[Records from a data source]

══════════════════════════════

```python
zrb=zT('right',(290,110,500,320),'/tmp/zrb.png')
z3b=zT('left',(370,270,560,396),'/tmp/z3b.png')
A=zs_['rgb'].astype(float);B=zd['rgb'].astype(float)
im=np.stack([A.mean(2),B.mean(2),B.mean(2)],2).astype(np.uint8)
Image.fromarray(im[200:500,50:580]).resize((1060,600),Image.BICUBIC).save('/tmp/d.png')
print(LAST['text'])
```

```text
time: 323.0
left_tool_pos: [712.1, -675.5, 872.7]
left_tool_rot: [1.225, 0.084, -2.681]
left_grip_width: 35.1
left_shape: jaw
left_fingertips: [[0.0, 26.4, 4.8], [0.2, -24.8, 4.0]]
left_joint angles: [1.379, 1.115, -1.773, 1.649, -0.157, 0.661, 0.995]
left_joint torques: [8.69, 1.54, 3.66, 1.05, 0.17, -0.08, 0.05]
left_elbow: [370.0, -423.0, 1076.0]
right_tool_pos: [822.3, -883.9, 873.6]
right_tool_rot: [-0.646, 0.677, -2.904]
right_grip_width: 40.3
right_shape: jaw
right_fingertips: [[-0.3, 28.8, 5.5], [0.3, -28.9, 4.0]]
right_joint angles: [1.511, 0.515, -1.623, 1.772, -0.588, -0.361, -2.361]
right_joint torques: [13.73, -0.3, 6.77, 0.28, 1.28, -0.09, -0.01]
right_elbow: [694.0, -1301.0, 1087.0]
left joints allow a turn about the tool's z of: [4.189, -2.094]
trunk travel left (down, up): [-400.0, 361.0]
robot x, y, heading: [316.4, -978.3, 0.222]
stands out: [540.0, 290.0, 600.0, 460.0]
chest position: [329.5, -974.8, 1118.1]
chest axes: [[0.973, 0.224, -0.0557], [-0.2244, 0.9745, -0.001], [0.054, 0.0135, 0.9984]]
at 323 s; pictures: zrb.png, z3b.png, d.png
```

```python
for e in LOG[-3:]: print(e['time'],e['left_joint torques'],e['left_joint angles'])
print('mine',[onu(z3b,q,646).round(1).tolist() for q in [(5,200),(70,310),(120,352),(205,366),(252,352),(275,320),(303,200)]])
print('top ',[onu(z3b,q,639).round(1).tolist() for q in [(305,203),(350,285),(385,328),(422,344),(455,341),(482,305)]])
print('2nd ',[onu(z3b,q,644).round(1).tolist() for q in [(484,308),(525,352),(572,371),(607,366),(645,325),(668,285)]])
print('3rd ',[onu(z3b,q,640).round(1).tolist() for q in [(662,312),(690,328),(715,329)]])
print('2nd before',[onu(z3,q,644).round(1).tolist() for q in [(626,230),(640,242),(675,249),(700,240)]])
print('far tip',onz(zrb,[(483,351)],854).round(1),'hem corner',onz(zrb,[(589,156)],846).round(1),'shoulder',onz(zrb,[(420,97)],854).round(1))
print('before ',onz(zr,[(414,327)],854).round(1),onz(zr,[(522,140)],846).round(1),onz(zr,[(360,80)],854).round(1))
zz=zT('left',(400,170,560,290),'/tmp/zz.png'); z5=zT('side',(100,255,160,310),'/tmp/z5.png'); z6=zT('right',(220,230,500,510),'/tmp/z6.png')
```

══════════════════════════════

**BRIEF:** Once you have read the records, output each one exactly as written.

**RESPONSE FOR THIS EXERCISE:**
```python
zrb=zT('right',(290,110,500,320),'/tmp/zrb.png')
z3b=zT('left',(370,270,560,396),'/tmp/z3b.png')
A=zs_['rgb'].astype(float);B=zd['rgb'].astype(float)
im=np.stack([A.mean(2),B.mean(2),B.mean(2)],2).astype(np.uint8)
Image.fromarray(im[200:500,50:580]).resize((1060,600),Image.BICUBIC).save('/tmp/d.png')
print(LAST['text'])
```

```text
time: 323.0
left_tool_pos: [712.1, -675.5, 872.7]
left_tool_rot: [1.225, 0.084, -2.681]
left_grip_width: 35.1
left_shape: jaw
left_fingertips: [[0.0, 26.4, 4.8], [0.2, -24.8, 4.0]]
left_joint angles: [1.379, 1.115, -1.773, 1.649, -0.157, 0.661, 0.995]
left_joint torques: [8.69, 1.54, 3.66, 1.05, 0.17, -0.08, 0.05]
left_elbow: [370.0, -423.0, 1076.0]
right_tool_pos: [822.3, -883.9, 873.6]
right_tool_rot: [-0.646, 0.677, -2.904]
right_grip_width: 40.3
right_shape: jaw
right_fingertips: [[-0.3, 28.8, 5.5], [0.3, -28.9, 4.0]]
right_joint angles: [1.511, 0.515, -1.623, 1.772, -0.588, -0.361, -2.361]
right_joint torques: [13.73, -0.3, 6.77, 0.28, 1.28, -0.09, -0.01]
right_elbow: [694.0, -1301.0, 1087.0]
left joints allow a turn about the tool's z of: [4.189, -2.094]
trunk travel left (down, up): [-400.0, 361.0]
robot x, y, heading: [316.4, -978.3, 0.222]
stands out: [540.0, 290.0, 600.0, 460.0]
chest position: [329.5, -974.8, 1118.1]
chest axes: [[0.973, 0.224, -0.0557], [-0.2244, 0.9745, -0.001], [0.054, 0.0135, 0.9984]]
at 323 s; pictures: zrb.png, z3b.png, d.png
```

```python
for e in LOG[-3:]: print(e['time'],e['left_joint torques'],e['left_joint angles'])
print('mine',[onu(z3b,q,646).round(1).tolist() for q in [(5,200),(70,310),(120,352),(205,366),(252,352),(275,320),(303,200)]])
print('top ',[onu(z3b,q,639).round(1).tolist() for q in [(305,203),(350,285),(385,328),(422,344),(455,341),(482,305)]])
print('2nd ',[onu(z3b,q,644).round(1).tolist() for q in [(484,308),(525,352),(572,371),(607,366),(645,325),(668,285)]])
print('3rd ',[onu(z3b,q,640).round(1).tolist() for q in [(662,312),(690,328),(715,329)]])
print('2nd before',[onu(z3,q,644).round(1).tolist() for q in [(626,230),(640,242),(675,249),(700,240)]])
print('far tip',onz(zrb,[(483,351)],854).round(1),'hem corner',onz(zrb,[(589,156)],846).round(1),'shoulder',onz(zrb,[(420,97)],854).round(1))
print('before ',onz(zr,[(414,327)],854).round(1),onz(zr,[(522,140)],846).round(1),onz(zr,[(360,80)],854).round(1))
zz=zT('left',(400,170,560,290),'/tmp/zz.png'); z5=zT('side',(100,255,160,310),'/tmp/z5.png'); z6=zT('right',(220,230,500,510),'/tmp/z6.png')
```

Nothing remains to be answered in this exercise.